我正在尝试使用递归函数打印Vec的唯一连续子数组,代码如下:
use std::collections::HashSet;
fn recurse<'a>(nums: &'a [i32], already_printed: &'a mut HashSet<&'a [i32]>) {
if !already_printed.contains(nums) {
println!("{:#?}", nums);
}
already_printed.insert(nums);
if nums.len() >= 2 {
recurse(&nums[0..nums.len() - 1], already_printed);
recurse(&nums[1..nums.len()], already_printed);
}
}
pub fn main() {
let k = vec![1, 2, 3, 4, 5];
let mut already_printed: HashSet<&[i32]> = HashSet::new();
recurse(&k[0..], &mut already_printed);
}
当然,有经验的Rustaceans可能已经猜到了,这段代码无法通过编译,会出现以下错误:
error[E0499]: cannot borrow `*already_printed` as mutable more than once at a time
--> src/main.rs:12:39
|
3 | fn recurse<'a>(nums: &'a [i32], already_printed: &'a mut HashSet<&'a [i32]>) {
| -- lifetime `'a` defined here
...
11 | recurse(&nums[0..nums.len() - 1], already_printed);
| --------------------------------------------------
| | |
| | first mutable borrow occurs here
| argument requires that `*already_printed` is borrowed for `'a`
12 | recurse(&nums[1..nums.len()], already_printed);
| ^^^^^^^^^^^^^^^ second mutable borrow occurs here
error: aborting due to previous error
For more information about this error, try `rustc --explain E0499`.

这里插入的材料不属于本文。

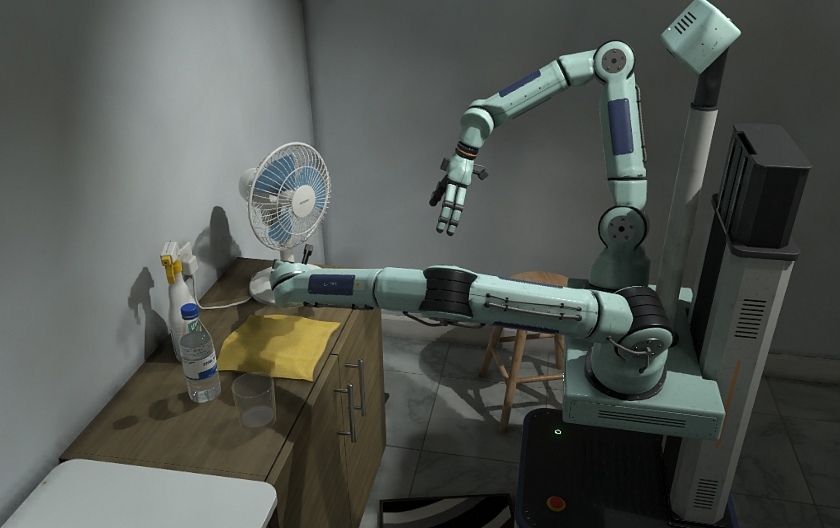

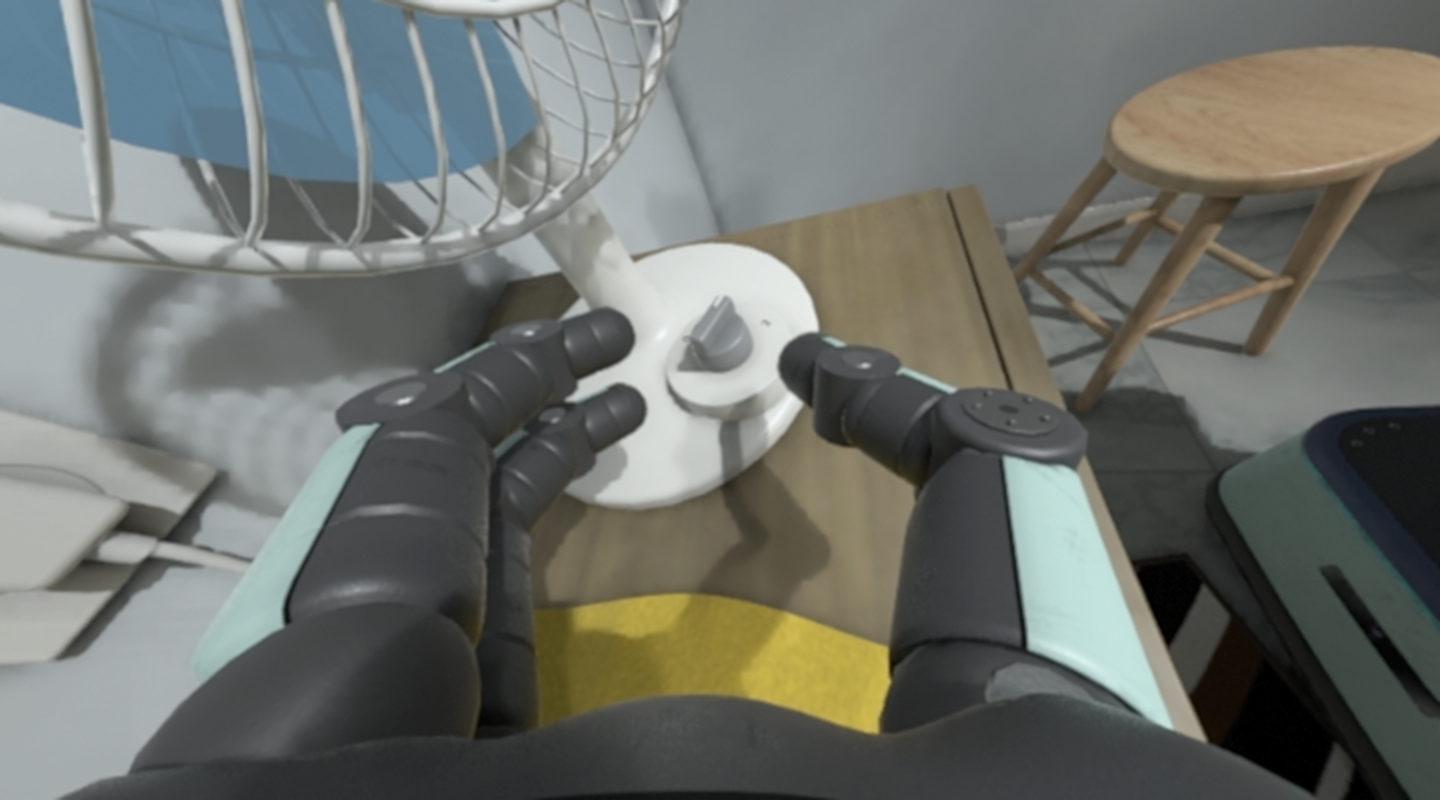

我很清楚从非常有帮助的错误信息中,编译器为什么拒绝编译这个代码。不过,一般来说,有什么解决途径可以实现像上面代码展示的接受可变引用的递归函数呢?
我能想到的一个可能的解决方法是使用内部可变性模式,像RefCell那样:
use std::cell::RefCell;
use std::collections::HashSet;
fn recurse<'a>(nums: &'a [i32], already_printed: &'a RefCell<HashSet<&'a [i32]>>) {
if !already_printed.borrow().contains(nums) {
println!("{:#?}", nums);
}
already_printed.borrow_mut().insert(nums);
if nums.len() >= 2 {
recurse(&nums[0..nums.len() - 1], already_printed);
recurse(&nums[1..nums.len()], already_printed);
}
}
pub fn main() {
let k = vec![1, 2, 3, 4, 5];
let already_printed: HashSet<&[i32]> = HashSet::new();
let ref_cell: RefCell<HashSet<&[i32]>> = RefCell::new(already_printed);
recurse(&k[0..], &ref_cell);
}
虽然这样做有效,但似乎忽略了编译时借用检查器提供的安全保障。是否有一种不同的规范方法来实现上述递归函数调用,同时确保编译时借用检查器通过?